皆さん、こんにちは。 エクストリームデザインの遠藤と申します。
最近注目していたDataRobotのハンズオンが開催されたので、参加してきました。
なかなか熱かったので、レポートしてみたいと思います。
DataRobotとは?
世界中のデータサイエンティストが腕を競うKaggleの上位ランカーを何人も雇い、その知見を集結して予測モデル作成を自動化させたプロダクトです。
極論すると、データを与えると自動で機械学習のアルゴリズムをパラメータを変えながら何十種類も検証し、アンサンブルすることも合わせて結果を出力。予測モデルはAPIでそのまま利用可能。ここまで早ければ数時間。精度は過去のKaggleでトップクラスになる場合も、、といった感じとのことです。
なんだか夢の様な話ですが、以下でもう少し詳しくみていきたいと思います。
会場でのユーザーの声
DataRobot社はリクルートと事業提携したこともあり、既にユーザーになっている方も会場にいらっしゃいました。そこで上がっていた声としては、「今まで数週間かかっていたようなモデル作成が数時間で終わることもあった」「しかし最初のデータ整備は大変」とのこと。
さすがのDataRobotも前処理の自動化まではできていないようです。前処理に関しては詳しい説明があったので、まとめてみます。
前処理について
基本的な処理は行えるようですが、モデル作成の凄さ加減に比べると、どうしても見劣りしてしまうようです。
聞いた範囲では、欠損値を社外秘のアルゴリズムを使って埋めたり、データの比を取ったり、テキストでしたらNgramなどは対応しているようです。また、使えなさそうな変数は自動で弾いたり、重要と思われる変数を出したりもできるよう。
基本的なところはやっているので、問題によっては前処理なしで突っ込んでもそれなりの結果は出すとのことでした。
基本的な統計分析や、可視化などが自動で行われる機能もかなり充実しているので、解析者はこの画面を見ながら、前処理や特徴量抽出などを行っていけるようです。
モデル作成について
RやPythonなどで書かれているオープンソースのアルゴリズムを自動でパラメータチューニングしながらいくつも試し、予測モデルを作成します。デフォルトでは30ほどのアルゴリズムを検証するようです。結果はアンサンブルさせることもできるとのこと。
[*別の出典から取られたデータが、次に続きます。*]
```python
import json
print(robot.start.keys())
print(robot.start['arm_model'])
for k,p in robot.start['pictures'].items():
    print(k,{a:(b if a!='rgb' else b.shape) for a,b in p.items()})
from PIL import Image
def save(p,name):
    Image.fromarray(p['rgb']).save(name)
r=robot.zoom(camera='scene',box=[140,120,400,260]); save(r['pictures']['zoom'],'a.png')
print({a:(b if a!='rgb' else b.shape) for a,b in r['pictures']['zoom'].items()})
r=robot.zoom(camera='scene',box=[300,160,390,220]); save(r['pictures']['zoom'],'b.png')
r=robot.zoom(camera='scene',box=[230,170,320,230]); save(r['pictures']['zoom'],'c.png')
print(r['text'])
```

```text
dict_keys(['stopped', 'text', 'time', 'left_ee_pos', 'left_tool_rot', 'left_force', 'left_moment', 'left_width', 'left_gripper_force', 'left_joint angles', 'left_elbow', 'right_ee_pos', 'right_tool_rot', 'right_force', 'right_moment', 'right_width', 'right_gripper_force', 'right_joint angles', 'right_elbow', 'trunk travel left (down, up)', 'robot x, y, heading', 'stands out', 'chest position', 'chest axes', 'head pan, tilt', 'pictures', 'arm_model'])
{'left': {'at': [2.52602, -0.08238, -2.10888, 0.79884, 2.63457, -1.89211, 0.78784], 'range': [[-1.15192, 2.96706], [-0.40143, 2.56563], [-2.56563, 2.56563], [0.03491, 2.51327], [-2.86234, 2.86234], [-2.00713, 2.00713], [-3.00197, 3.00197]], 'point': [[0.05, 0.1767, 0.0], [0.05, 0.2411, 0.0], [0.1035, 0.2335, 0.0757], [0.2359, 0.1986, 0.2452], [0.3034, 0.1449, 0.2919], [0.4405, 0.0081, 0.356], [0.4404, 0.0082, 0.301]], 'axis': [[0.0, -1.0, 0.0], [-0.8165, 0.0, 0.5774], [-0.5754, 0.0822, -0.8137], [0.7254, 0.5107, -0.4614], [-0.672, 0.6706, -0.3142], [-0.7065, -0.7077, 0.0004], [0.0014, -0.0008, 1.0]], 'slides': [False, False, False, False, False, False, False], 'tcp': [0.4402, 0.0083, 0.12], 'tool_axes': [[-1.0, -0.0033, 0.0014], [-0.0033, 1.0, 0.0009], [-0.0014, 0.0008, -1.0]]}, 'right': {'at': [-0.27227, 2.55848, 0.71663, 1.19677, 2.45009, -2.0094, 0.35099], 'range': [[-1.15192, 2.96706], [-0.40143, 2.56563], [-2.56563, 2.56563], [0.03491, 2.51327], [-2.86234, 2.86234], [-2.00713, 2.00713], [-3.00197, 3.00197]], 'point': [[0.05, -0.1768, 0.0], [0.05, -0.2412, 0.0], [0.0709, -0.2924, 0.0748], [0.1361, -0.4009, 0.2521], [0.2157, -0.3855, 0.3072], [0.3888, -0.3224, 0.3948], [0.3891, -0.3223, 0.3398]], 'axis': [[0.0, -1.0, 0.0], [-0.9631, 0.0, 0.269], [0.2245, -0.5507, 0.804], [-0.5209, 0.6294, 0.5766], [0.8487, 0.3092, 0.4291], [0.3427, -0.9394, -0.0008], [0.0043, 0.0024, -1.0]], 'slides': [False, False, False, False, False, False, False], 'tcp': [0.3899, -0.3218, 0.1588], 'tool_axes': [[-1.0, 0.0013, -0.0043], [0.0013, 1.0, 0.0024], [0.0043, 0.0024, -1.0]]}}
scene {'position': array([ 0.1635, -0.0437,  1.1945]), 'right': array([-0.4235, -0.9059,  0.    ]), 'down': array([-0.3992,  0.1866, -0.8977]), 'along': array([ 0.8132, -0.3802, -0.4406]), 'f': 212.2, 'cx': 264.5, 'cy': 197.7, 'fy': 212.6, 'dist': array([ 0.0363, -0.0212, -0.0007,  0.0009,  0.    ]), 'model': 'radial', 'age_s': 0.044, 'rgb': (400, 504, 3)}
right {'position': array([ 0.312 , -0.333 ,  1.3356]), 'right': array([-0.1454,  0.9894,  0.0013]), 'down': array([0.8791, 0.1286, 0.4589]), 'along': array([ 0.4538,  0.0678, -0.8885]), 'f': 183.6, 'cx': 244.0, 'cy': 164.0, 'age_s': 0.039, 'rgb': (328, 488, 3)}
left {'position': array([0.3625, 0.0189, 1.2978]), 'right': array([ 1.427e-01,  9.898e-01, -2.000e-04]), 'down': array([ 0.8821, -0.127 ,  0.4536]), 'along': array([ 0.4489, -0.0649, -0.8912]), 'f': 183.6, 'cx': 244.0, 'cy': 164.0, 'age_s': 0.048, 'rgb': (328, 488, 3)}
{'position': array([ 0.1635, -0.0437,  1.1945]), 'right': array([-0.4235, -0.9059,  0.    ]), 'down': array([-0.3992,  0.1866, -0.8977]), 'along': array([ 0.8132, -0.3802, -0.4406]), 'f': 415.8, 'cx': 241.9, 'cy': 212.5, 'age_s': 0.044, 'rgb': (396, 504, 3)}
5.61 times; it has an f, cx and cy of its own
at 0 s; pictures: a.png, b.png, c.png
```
オープンソースを利用しているのでアルゴリズムはこまめにアップデートされ、また自前のアルゴリズムを使うこともできるようです。
データのサンプリングも考慮しながらやっているようで、データが少ない場合は注意を促したり、これ以上あっても精度が上がらないといった指摘ももらえるようです。
モデル作成には、フルオート、セミオート、マニュアルがあり、どこまで自動化させるかも選べるとのことでした。
その他細かい話としては、現在対応してるのは、二値分類と回帰。時系列、多値分類、はもうすぐ対応。レコメンドはβ公開中。テキストも入力として使える。日本語も現在対応を進めている。データサイズの上限は現在1.5G。近々10G対応。などがありました。
実際にDataRobotで作ったモデルの精度としては、「ドメイン知識ある人に負けることはあるが、結構勝てもする」くらいとのこと。これは、作成時間が圧倒的に短縮されているところがポイントです。極端な例だとは思いますが、2時間で作ったモデルがKaggleの過去の課題で1位になるような実績を出したこともあるとのことでした。
作成したモデルの利用について
作成したモデルはそのままAPIとして利用可能とのことです。サーバは自前で用意することも可能ですが、モデルの中身はブラックボックスになるようです。
スケールアウト対応などはまだこれかららしく、急にユーザーが増える可能性のあるサービスにはまだ使いにくいかもしれません。
個人的感想
PRのためのハンズオンというところを差し引いても、大変刺激的でした。
C言語などで機械学習を実装していた時代と比べると、最近のオープンソース化の流れでだいぶ敷居が下がったと感じていましたが、モデル選択とチューニングの自動化が進むことで、機械学習はますます誰でも使える時代に突入していきそうです。
モデル作成のコストが下がった現場で何が起こったかという話で印象深かったのが「空いた時間で色々な部署や現場の人と話すようになった」というエピソードでした。
DataRobotもドメイン知識が豊富なエキスパートにはまだなかなか勝てないようで、ビジネスの知識を十分に身につけた分析者が予測モデル作成機と協業することで、よりよいモデルを作成するようになっていくのかもしれません。
予測モデル作成のコストが十分下がった世界で何が起こるのかを考えるのは、なかなかおもしろそうです。